Creedence C. Revival - + Novidades
Tendo se conhecido na década de 1950, quando ainda eram estudantes de segundo grau, Cook e Clifford se juntaram a outros dois colegas, Tom e John Fogerty para formar o que viria a ser o Creedence Clearwater Revival. Alcançaram o sucesso nos anos 60, mas tensões internas entre os músicos fizeram a banda acabar animosamente em 1972. Após mais de 20 anos trabalhando em diversos projetos, o baixista e baterista decidiram formar o Creedence Clearwater Revisited, com o objetivo de tocar os sucessos de sua antiga banda.

Essa longa história se reflete no público da banda. O que se viu no auditório Araújo Viana foi um encontro de gerações. Um grande público mais velho, muitos acompanhados de seus filhos, felizes por poderem acompanhar essa banda que fez história e se tornou parte dela.

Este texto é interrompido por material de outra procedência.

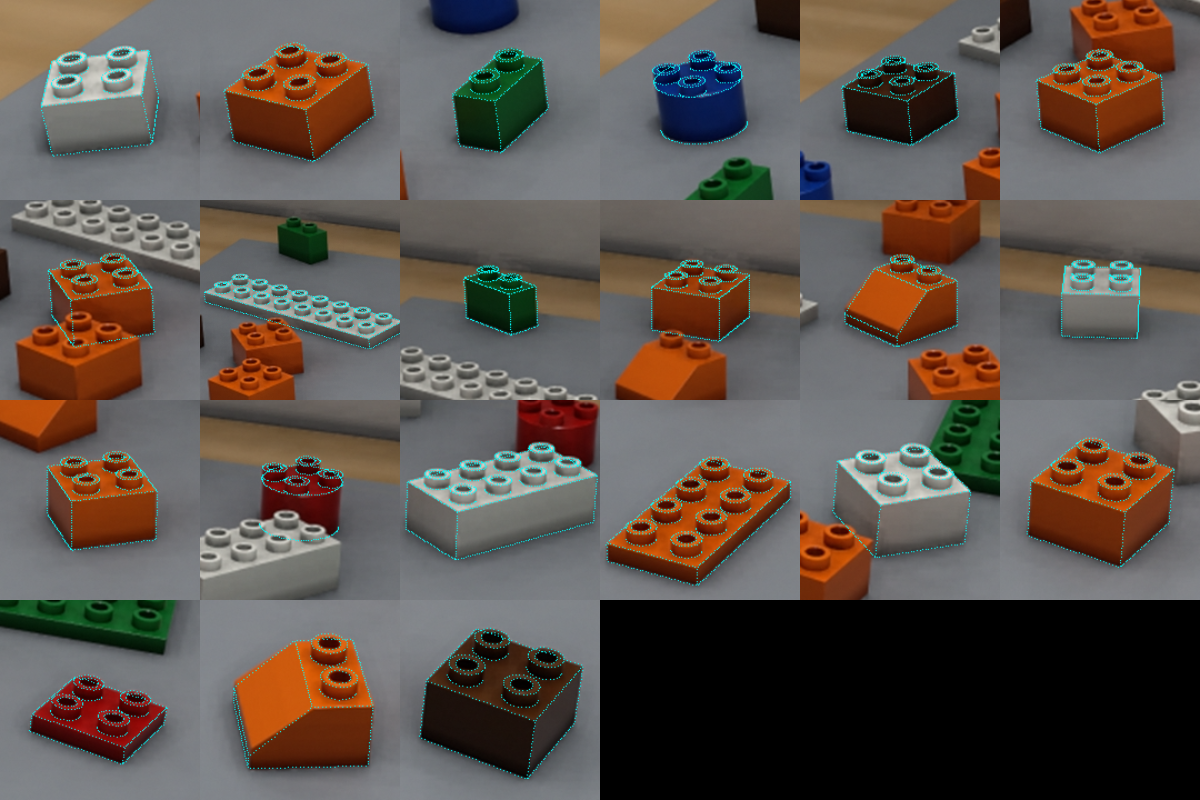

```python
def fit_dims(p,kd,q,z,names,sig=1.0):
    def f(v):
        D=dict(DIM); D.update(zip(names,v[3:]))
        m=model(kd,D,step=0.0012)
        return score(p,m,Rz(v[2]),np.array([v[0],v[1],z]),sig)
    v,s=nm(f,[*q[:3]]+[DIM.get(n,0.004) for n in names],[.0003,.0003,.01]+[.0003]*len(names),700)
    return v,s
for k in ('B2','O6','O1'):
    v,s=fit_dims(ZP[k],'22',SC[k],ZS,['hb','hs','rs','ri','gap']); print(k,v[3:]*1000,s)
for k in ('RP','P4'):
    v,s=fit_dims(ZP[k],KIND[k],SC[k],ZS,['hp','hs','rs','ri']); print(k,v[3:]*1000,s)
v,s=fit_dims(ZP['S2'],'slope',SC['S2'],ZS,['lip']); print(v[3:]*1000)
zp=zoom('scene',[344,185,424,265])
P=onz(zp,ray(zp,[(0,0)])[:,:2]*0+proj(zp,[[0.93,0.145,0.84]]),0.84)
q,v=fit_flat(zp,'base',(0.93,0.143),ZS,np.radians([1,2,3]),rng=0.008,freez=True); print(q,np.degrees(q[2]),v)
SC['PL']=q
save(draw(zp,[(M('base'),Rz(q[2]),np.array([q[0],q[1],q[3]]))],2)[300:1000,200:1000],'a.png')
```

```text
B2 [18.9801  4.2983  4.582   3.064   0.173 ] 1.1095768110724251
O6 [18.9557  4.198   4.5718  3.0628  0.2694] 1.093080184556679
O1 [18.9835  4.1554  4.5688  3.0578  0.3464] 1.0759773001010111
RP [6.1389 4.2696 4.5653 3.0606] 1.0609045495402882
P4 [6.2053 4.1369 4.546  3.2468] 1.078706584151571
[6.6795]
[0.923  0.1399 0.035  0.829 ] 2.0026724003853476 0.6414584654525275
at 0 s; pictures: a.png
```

E a banda não decepcionou. Começando o show com a bela Born On The Bayou, mostraram que continuam com o fôlego intacto. Stu Cook e Doug Clifford se cercaram de excelentes músicos, com destaque para a guitarra de Kurt Griffey e os vocais de Dan McGuiness, que tem uma excelente voz.

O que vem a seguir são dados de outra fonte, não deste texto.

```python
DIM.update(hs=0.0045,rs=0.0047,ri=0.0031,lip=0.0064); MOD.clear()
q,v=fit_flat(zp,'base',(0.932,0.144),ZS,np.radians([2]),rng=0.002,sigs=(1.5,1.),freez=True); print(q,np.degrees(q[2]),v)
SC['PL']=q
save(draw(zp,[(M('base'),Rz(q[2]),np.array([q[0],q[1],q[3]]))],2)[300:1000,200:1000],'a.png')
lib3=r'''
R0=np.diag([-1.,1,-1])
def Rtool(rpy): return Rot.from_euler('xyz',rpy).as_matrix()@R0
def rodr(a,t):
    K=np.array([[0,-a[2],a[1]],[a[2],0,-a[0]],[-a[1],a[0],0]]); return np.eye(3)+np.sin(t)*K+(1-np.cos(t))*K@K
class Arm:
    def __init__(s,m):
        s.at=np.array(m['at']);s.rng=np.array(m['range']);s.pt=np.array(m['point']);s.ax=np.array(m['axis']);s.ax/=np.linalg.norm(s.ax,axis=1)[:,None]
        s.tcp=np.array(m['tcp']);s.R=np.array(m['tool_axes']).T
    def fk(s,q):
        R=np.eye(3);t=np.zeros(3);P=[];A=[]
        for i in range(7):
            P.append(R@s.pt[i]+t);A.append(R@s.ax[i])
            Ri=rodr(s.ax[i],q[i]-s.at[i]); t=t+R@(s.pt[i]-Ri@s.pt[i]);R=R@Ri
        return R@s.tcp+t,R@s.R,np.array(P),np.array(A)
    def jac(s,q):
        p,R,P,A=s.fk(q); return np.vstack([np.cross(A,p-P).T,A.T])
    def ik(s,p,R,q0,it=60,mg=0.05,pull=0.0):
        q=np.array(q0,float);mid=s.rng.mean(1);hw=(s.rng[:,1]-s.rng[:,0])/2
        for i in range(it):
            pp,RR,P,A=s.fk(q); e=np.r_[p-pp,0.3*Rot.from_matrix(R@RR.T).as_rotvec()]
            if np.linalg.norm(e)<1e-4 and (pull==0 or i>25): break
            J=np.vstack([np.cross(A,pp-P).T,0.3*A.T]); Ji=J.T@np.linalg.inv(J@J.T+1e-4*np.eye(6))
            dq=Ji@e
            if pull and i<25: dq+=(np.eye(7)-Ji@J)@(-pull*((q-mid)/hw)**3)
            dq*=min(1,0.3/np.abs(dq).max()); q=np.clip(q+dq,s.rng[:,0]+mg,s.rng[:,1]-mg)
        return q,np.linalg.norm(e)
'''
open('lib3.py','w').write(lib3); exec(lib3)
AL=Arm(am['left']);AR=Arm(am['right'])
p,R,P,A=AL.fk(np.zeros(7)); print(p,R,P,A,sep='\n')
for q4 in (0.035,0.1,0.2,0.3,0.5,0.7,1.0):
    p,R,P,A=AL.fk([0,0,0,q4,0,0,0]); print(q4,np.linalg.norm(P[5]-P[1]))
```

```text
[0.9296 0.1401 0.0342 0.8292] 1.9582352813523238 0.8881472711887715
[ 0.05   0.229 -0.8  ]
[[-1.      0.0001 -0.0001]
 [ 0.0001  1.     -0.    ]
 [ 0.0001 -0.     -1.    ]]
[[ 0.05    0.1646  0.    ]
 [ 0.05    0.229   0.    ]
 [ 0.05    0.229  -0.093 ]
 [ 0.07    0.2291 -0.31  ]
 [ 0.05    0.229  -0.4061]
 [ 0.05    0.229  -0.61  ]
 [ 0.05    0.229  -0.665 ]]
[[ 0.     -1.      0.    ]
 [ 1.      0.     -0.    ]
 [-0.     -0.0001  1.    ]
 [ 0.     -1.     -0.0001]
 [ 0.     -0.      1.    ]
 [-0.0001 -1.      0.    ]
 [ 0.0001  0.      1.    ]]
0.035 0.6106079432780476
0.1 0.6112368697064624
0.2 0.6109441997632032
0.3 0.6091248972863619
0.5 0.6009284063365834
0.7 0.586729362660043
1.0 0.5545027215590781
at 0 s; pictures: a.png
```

Com esse time, o que se seguiu foi um festival de hits que emocionou o público presente. Desde os sucessos mais dançantes da banda, como Hey Tonight e Green River, até as músicas mais emocionantes, como Midnight Special e Long As I Can See The Light, nenhuma ficou de fora. O clima de despedida estava no ar, e Cook chamou Clifford, de trás de sua bateria, para falar da trajetória que passaram juntos, ao longo de impressionantes 55 anos de parceria!

Antes do final do show ainda houve tempo para uma longa versão de Heard It Through The Grapevine, com longos solos de guitarra e baixo, e mais dois megahits: Bad Moon Rising e Proud Mary. Após Fortunate Son, saem do palco, mas logo voltam para o bis, colocando todos pra cantar com Have You Ever Seen The Rain. Após mais algumas músicas e um discurso de agradecimento aos fãs, encerraram o show com a animada Up Around The Bend.

E assim chegou ao final esse belo show e essa grande banda. Dessa vez com alegria e paz, ao invés das brigas que acabaram com o Revival, tantas décadas atrás. Sei que alguns fãs sonhavam com uma reunião com John Fogerty, mas a cabeça dura do guitarrista tornou isso impossível. No entanto, posso dizer que quem assistiu a esse show há de concordar que ele não fez falta alguma!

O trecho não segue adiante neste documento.